NSW FOREST PEACE CRACKS

Conservationists Fight Attack on
Southern Wilderness Area

The National Parks Association today urged the NSW Government to defuse the confrontation in the remote Wandella State Forest, about forty kilometres inland from Narooma on the far south coast, where conservationists are attempting to stop the logging of an area currently under assessment as wilderness.

Noel Plumb, Executive Officer of the National Parks Association said, " The peace accord has cracked. The government will have to decide whether it really wants to save the peace agreement with the environment movement or whether it is going to let State Forests and the timber industry decide the conservation priorities."

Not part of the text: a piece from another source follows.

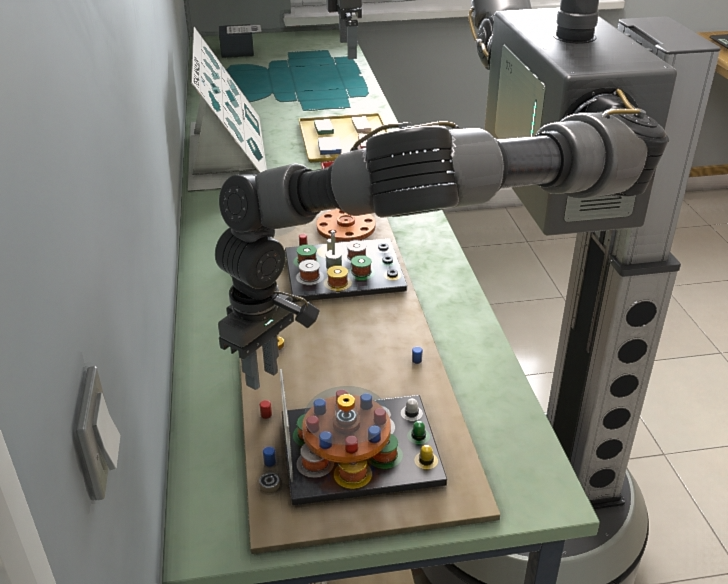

" The government has just informed us, after three years, that it will not be able to complete the forest assessment of the Southern Region , from Narooma to Nowra, by the end of 1998 as promised. Yet it seems prepared to let State Forests vandalise wilderness values in one of the core areas likely to be set aside in new national parks as a result of the assessment.

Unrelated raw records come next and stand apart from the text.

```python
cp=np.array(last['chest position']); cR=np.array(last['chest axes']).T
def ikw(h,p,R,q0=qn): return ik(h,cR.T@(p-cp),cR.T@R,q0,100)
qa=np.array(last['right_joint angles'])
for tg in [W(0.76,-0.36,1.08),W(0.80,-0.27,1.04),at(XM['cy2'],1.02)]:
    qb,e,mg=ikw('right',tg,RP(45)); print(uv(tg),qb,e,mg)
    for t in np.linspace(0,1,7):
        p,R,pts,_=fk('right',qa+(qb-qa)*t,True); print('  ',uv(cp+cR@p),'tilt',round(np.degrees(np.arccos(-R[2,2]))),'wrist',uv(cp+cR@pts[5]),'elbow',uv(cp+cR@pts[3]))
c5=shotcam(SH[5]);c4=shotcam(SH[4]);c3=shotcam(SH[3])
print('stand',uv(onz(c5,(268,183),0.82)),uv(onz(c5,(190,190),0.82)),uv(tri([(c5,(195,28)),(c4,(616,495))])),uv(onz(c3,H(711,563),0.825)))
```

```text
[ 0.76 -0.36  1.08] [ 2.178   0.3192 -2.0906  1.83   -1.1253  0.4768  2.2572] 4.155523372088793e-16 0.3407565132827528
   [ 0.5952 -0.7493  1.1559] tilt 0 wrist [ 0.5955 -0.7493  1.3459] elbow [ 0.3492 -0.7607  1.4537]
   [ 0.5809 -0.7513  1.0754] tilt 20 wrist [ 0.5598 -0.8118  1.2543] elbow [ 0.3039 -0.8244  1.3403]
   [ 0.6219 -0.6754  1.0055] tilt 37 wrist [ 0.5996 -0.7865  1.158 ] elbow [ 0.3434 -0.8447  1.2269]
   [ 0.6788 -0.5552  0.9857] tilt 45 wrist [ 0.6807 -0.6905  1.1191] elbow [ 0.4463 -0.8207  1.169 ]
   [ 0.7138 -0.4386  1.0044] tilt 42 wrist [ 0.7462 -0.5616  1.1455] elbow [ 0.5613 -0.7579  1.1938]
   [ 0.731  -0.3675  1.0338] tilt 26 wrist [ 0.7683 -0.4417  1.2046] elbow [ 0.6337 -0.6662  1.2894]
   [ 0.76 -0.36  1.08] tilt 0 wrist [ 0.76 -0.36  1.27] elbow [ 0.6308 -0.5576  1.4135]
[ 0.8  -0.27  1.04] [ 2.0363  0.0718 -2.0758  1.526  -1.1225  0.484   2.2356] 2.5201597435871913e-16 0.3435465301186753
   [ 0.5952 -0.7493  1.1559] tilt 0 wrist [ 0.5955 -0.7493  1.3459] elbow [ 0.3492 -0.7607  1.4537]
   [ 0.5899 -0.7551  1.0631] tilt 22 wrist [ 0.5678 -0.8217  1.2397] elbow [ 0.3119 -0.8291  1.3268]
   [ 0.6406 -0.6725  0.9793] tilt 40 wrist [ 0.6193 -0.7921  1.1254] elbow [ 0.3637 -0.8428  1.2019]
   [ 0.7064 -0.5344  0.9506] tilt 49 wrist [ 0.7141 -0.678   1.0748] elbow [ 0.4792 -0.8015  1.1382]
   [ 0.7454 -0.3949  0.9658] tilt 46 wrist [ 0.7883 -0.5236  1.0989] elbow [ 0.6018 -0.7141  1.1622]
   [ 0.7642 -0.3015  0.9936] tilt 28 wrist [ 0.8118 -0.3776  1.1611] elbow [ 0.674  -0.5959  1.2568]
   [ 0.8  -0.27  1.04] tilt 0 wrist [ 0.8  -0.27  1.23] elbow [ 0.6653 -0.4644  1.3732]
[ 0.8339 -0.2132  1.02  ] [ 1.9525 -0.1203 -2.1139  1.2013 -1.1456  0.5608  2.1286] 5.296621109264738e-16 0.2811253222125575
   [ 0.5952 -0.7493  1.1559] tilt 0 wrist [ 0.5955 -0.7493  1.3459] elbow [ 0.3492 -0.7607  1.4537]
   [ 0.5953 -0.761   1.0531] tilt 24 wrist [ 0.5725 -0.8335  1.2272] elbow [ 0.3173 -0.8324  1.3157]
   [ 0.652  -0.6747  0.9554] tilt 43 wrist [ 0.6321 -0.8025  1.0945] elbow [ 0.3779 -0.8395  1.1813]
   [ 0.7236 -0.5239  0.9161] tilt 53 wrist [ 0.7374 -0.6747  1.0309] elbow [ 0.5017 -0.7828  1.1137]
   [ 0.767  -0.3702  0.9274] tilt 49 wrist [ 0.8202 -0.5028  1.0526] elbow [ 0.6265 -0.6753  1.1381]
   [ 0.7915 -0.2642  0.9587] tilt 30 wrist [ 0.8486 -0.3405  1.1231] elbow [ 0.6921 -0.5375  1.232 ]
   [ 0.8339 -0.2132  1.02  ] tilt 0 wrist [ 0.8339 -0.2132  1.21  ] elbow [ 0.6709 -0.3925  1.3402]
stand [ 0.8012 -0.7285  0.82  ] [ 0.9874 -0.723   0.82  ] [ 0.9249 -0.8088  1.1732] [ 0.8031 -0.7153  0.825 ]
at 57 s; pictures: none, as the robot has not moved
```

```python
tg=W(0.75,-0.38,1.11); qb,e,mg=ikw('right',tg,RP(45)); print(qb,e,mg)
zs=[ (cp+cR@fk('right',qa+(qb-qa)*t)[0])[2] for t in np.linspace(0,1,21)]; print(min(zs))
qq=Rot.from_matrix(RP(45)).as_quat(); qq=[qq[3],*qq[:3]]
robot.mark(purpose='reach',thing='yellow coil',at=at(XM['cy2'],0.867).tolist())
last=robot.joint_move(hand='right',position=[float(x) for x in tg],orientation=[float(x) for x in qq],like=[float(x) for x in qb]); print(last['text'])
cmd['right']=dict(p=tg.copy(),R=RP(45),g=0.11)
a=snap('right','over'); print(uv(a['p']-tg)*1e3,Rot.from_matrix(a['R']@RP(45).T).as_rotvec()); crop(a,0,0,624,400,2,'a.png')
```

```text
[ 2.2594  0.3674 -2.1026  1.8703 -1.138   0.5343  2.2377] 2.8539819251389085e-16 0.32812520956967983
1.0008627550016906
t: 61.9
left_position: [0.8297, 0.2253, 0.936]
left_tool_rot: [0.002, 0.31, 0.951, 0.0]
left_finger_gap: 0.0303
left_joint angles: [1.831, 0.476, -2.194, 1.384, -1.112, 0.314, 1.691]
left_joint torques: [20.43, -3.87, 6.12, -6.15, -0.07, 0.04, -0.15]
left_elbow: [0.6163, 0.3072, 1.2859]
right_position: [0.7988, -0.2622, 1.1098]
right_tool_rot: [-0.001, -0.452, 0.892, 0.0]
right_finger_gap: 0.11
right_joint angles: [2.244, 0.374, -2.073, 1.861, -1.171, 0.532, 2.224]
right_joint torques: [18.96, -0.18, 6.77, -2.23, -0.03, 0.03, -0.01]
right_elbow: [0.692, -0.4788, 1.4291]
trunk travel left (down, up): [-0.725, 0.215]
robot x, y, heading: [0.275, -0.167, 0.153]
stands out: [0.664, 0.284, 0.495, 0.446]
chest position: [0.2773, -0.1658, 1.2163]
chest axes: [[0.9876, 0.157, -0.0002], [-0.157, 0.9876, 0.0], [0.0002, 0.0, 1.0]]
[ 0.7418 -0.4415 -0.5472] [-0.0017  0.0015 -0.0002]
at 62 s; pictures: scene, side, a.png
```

"This makes a mockery of Bob Carr’s promises to protect old growth and wilderness forests."

"State Forests is conducting a carefully orchestrated attack on a potential wilderness national park in an attempt to pre-empt its identification as wilderness by the National Parks and Wildlife Service. It is also refusing to avoid other sensitive areas and take timber from mutually agreed alternative areas." "

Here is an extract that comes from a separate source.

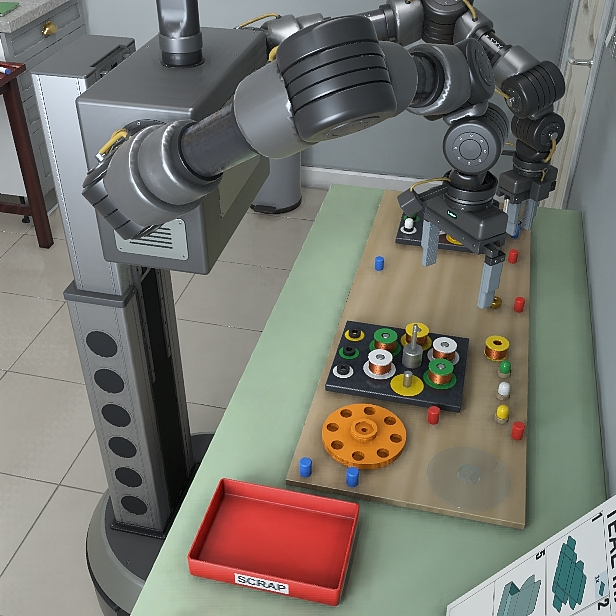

"This takes us back to the confrontation of the Coalition Government which backed Sate Forests in deliberate attacks on wilderness areas such as the Coolangubra Wilderness where more than a thousand people were arrested in protest."

"The Minister for Forests, Kim Yeadon, should rein in State Forests immediately if he is really committed to a forest peace process while assessments are completed for new national parks and wilderness areas."